The First National Bank of Mason City, also known as Norwest Bank Building and City Center of Mason City, is a historic building located in Mason City, Iowa, United States. It was designed by the Des Moines architectural firm of Liebbe, Nourse & Rasmussen, and it was the only Mason City commission for this firm. Completed in 1911, it was constructed by C.E. Atkinson of Webster City, Iowa who had built several other H.F. Liebbe designs. The 6½-story building follows the Early Commercial style. It features modestly decorated main floor and attic level with five floors of rather plain brick construction in between. The bank occupied most of the first floor and some of the office space above, while the other office space was taken up by professional offices. By the 1960s the bank occupied the whole building. A building to the north of the bank was torn down in 1982 and a two-story annex to the bank replaced it.

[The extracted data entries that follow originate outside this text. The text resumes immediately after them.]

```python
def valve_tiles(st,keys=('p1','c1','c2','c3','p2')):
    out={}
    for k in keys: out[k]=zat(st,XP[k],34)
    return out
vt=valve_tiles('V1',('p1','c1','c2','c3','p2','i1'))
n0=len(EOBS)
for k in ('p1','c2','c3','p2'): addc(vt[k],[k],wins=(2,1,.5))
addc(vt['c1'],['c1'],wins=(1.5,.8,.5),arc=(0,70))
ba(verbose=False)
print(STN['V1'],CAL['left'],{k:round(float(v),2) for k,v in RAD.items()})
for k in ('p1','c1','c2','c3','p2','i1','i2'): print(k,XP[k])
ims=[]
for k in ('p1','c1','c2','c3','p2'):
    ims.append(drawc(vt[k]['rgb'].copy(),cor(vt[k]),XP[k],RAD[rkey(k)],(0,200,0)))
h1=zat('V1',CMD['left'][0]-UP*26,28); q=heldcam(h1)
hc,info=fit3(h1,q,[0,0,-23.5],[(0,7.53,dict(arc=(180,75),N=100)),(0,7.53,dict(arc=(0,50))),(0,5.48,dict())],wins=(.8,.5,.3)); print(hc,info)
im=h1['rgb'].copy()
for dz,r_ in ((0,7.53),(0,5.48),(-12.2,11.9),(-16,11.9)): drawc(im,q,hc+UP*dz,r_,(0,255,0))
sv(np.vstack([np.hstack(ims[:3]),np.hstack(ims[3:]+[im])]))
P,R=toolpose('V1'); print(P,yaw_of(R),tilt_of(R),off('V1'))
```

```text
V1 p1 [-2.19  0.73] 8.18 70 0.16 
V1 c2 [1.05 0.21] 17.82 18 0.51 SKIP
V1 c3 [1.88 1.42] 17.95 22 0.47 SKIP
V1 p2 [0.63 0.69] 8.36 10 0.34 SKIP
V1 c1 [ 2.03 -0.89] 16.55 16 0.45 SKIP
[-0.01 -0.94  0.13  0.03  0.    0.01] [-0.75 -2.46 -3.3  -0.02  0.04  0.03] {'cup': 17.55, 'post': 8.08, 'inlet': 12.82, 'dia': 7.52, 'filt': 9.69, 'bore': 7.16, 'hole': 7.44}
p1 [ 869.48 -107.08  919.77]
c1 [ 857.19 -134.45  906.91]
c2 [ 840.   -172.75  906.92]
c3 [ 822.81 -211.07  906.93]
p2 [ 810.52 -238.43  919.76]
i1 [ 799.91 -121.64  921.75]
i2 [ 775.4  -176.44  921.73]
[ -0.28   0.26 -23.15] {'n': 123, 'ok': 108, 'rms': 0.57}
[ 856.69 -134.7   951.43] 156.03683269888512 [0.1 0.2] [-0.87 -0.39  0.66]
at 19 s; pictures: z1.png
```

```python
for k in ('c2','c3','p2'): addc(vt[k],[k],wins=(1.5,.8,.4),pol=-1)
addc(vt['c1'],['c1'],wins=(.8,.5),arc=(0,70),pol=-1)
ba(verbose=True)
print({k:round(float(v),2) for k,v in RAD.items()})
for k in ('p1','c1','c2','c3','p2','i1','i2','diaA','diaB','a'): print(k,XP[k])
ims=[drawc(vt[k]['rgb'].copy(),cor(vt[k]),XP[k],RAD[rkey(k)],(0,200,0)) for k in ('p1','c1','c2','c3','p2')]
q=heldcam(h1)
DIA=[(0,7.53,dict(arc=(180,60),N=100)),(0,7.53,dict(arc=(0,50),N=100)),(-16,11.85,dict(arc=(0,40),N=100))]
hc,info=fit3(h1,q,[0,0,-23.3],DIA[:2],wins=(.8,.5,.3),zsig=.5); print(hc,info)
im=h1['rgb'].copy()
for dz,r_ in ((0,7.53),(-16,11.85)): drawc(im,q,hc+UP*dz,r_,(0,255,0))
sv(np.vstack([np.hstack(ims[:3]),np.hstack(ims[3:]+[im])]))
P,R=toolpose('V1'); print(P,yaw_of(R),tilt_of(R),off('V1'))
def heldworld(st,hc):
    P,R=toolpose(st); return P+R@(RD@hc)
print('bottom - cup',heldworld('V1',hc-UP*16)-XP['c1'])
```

John Dillinger, Baby Face Nelson, John Hamilton and Tommy Carroll robbed the bank on March 13, 1934 and stole about $50,000. Dillinger was wounded in an exchange of gunfire during the heist.

The bank building was individually listed on the National Register of Historic Places in 1997, and as a contributing property in the Mason City Downtown Historic District in 2005. City Center of Mason City Inc. bought the building in 1995, and remodeled it into apartments and offices.